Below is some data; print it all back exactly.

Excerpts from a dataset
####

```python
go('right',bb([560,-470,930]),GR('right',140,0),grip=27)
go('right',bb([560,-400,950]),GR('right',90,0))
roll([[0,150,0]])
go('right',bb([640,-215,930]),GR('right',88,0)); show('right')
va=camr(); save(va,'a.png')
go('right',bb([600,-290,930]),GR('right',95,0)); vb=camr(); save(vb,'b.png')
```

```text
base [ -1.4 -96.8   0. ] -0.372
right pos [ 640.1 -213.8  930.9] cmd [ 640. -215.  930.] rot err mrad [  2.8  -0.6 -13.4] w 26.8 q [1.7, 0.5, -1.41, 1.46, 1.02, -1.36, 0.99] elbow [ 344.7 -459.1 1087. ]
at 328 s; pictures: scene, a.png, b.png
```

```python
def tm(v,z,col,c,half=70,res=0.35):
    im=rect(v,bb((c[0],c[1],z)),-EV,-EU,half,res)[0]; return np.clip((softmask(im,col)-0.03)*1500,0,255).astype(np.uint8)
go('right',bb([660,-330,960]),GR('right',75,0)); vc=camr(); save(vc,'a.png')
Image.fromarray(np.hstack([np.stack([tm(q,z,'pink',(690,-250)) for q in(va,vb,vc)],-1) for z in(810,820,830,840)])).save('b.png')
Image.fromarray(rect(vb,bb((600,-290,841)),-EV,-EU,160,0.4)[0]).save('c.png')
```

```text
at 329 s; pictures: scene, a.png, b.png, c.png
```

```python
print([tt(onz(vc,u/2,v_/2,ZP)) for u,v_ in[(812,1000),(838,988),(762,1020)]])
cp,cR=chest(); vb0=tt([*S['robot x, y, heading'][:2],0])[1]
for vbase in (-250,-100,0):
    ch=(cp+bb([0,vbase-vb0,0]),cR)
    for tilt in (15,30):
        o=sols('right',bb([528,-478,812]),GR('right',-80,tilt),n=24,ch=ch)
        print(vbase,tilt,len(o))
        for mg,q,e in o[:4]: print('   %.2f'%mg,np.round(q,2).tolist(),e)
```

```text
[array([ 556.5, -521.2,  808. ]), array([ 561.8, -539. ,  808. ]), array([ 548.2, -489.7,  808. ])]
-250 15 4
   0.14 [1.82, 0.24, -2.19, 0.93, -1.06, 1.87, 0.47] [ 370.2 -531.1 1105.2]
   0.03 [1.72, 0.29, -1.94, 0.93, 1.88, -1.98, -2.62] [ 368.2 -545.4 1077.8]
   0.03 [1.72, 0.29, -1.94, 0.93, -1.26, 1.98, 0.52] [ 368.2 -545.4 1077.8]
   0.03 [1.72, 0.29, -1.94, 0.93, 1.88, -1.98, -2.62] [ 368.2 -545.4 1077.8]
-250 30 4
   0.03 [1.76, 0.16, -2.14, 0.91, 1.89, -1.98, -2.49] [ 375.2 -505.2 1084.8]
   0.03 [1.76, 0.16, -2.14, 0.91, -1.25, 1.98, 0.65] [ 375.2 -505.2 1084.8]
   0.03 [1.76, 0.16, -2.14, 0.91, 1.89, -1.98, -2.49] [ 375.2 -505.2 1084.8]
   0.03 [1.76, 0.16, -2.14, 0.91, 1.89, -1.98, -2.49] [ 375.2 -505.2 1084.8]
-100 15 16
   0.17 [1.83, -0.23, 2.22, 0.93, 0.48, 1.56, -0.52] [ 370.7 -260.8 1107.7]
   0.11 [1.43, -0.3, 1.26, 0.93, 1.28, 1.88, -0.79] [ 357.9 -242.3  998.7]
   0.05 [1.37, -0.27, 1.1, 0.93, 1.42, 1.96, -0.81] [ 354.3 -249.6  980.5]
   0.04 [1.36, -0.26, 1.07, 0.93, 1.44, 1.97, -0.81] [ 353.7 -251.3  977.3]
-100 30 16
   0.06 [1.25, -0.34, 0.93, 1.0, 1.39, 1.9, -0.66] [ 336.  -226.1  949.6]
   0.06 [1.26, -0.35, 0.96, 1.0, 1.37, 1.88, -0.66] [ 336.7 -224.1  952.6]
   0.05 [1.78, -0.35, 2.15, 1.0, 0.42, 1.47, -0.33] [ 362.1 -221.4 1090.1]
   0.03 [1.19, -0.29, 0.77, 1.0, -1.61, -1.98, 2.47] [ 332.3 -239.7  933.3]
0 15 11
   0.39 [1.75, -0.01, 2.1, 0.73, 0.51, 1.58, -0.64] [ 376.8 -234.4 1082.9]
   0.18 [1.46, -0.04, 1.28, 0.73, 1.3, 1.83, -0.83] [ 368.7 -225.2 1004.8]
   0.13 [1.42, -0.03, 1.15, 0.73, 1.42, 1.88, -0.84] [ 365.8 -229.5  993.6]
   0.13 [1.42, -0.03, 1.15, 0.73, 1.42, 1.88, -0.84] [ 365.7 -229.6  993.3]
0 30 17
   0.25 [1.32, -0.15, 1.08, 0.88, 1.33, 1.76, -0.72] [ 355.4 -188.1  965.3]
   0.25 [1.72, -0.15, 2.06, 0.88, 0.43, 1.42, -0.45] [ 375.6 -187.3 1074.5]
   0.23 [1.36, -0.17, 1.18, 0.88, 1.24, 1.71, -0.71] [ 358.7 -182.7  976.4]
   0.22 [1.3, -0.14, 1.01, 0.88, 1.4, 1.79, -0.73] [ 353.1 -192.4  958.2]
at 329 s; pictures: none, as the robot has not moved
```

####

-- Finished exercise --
```python
go('right',bb([560,-470,930]),GR('right',140,0),grip=27)
go('right',bb([560,-400,950]),GR('right',90,0))
roll([[0,150,0]])
go('right',bb([640,-215,930]),GR('right',88,0)); show('right')
va=camr(); save(va,'a.png')
go('right',bb([600,-290,930]),GR('right',95,0)); vb=camr(); save(vb,'b.png')
```

```text
base [ -1.4 -96.8   0. ] -0.372
right pos [ 640.1 -213.8  930.9] cmd [ 640. -215.  930.] rot err mrad [  2.8  -0.6 -13.4] w 26.8 q [1.7, 0.5, -1.41, 1.46, 1.02, -1.36, 0.99] elbow [ 344.7 -459.1 1087. ]
at 328 s; pictures: scene, a.png, b.png
```

```python
def tm(v,z,col,c,half=70,res=0.35):
    im=rect(v,bb((c[0],c[1],z)),-EV,-EU,half,res)[0]; return np.clip((softmask(im,col)-0.03)*1500,0,255).astype(np.uint8)
go('right',bb([660,-330,960]),GR('right',75,0)); vc=camr(); save(vc,'a.png')
Image.fromarray(np.hstack([np.stack([tm(q,z,'pink',(690,-250)) for q in(va,vb,vc)],-1) for z in(810,820,830,840)])).save('b.png')
Image.fromarray(rect(vb,bb((600,-290,841)),-EV,-EU,160,0.4)[0]).save('c.png')
```

```text
at 329 s; pictures: scene, a.png, b.png, c.png
```

```python
print([tt(onz(vc,u/2,v_/2,ZP)) for u,v_ in[(812,1000),(838,988),(762,1020)]])
cp,cR=chest(); vb0=tt([*S['robot x, y, heading'][:2],0])[1]
for vbase in (-250,-100,0):
    ch=(cp+bb([0,vbase-vb0,0]),cR)
    for tilt in (15,30):
        o=sols('right',bb([528,-478,812]),GR('right',-80,tilt),n=24,ch=ch)
        print(vbase,tilt,len(o))
        for mg,q,e in o[:4]: print('   %.2f'%mg,np.round(q,2).tolist(),e)
```

```text
[array([ 556.5, -521.2,  808. ]), array([ 561.8, -539. ,  808. ]), array([ 548.2, -489.7,  808. ])]
-250 15 4
   0.14 [1.82, 0.24, -2.19, 0.93, -1.06, 1.87, 0.47] [ 370.2 -531.1 1105.2]
   0.03 [1.72, 0.29, -1.94, 0.93, 1.88, -1.98, -2.62] [ 368.2 -545.4 1077.8]
   0.03 [1.72, 0.29, -1.94, 0.93, -1.26, 1.98, 0.52] [ 368.2 -545.4 1077.8]
   0.03 [1.72, 0.29, -1.94, 0.93, 1.88, -1.98, -2.62] [ 368.2 -545.4 1077.8]
-250 30 4
   0.03 [1.76, 0.16, -2.14, 0.91, 1.89, -1.98, -2.49] [ 375.2 -505.2 1084.8]
   0.03 [1.76, 0.16, -2.14, 0.91, -1.25, 1.98, 0.65] [ 375.2 -505.2 1084.8]
   0.03 [1.76, 0.16, -2.14, 0.91, 1.89, -1.98, -2.49] [ 375.2 -505.2 1084.8]
   0.03 [1.76, 0.16, -2.14, 0.91, 1.89, -1.98, -2.49] [ 375.2 -505.2 1084.8]
-100 15 16
   0.17 [1.83, -0.23, 2.22, 0.93, 0.48, 1.56, -0.52] [ 370.7 -260.8 1107.7]
   0.11 [1.43, -0.3, 1.26, 0.93, 1.28, 1.88, -0.79] [ 357.9 -242.3  998.7]
   0.05 [1.37, -0.27, 1.1, 0.93, 1.42, 1.96, -0.81] [ 354.3 -249.6  980.5]
   0.04 [1.36, -0.26, 1.07, 0.93, 1.44, 1.97, -0.81] [ 353.7 -251.3  977.3]
-100 30 16
   0.06 [1.25, -0.34, 0.93, 1.0, 1.39, 1.9, -0.66] [ 336.  -226.1  949.6]
   0.06 [1.26, -0.35, 0.96, 1.0, 1.37, 1.88, -0.66] [ 336.7 -224.1  952.6]
   0.05 [1.78, -0.35, 2.15, 1.0, 0.42, 1.47, -0.33] [ 362.1 -221.4 1090.1]
   0.03 [1.19, -0.29, 0.77, 1.0, -1.61, -1.98, 2.47] [ 332.3 -239.7  933.3]
0 15 11
   0.39 [1.75, -0.01, 2.1, 0.73, 0.51, 1.58, -0.64] [ 376.8 -234.4 1082.9]
   0.18 [1.46, -0.04, 1.28, 0.73, 1.3, 1.83, -0.83] [ 368.7 -225.2 1004.8]
   0.13 [1.42, -0.03, 1.15, 0.73, 1.42, 1.88, -0.84] [ 365.8 -229.5  993.6]
   0.13 [1.42, -0.03, 1.15, 0.73, 1.42, 1.88, -0.84] [ 365.7 -229.6  993.3]
0 30 17
   0.25 [1.32, -0.15, 1.08, 0.88, 1.33, 1.76, -0.72] [ 355.4 -188.1  965.3]
   0.25 [1.72, -0.15, 2.06, 0.88, 0.43, 1.42, -0.45] [ 375.6 -187.3 1074.5]
   0.23 [1.36, -0.17, 1.18, 0.88, 1.24, 1.71, -0.71] [ 358.7 -182.7  976.4]
   0.22 [1.3, -0.14, 1.01, 0.88, 1.4, 1.79, -0.73] [ 353.1 -192.4  958.2]
at 329 s; pictures: none, as the robot has not moved
```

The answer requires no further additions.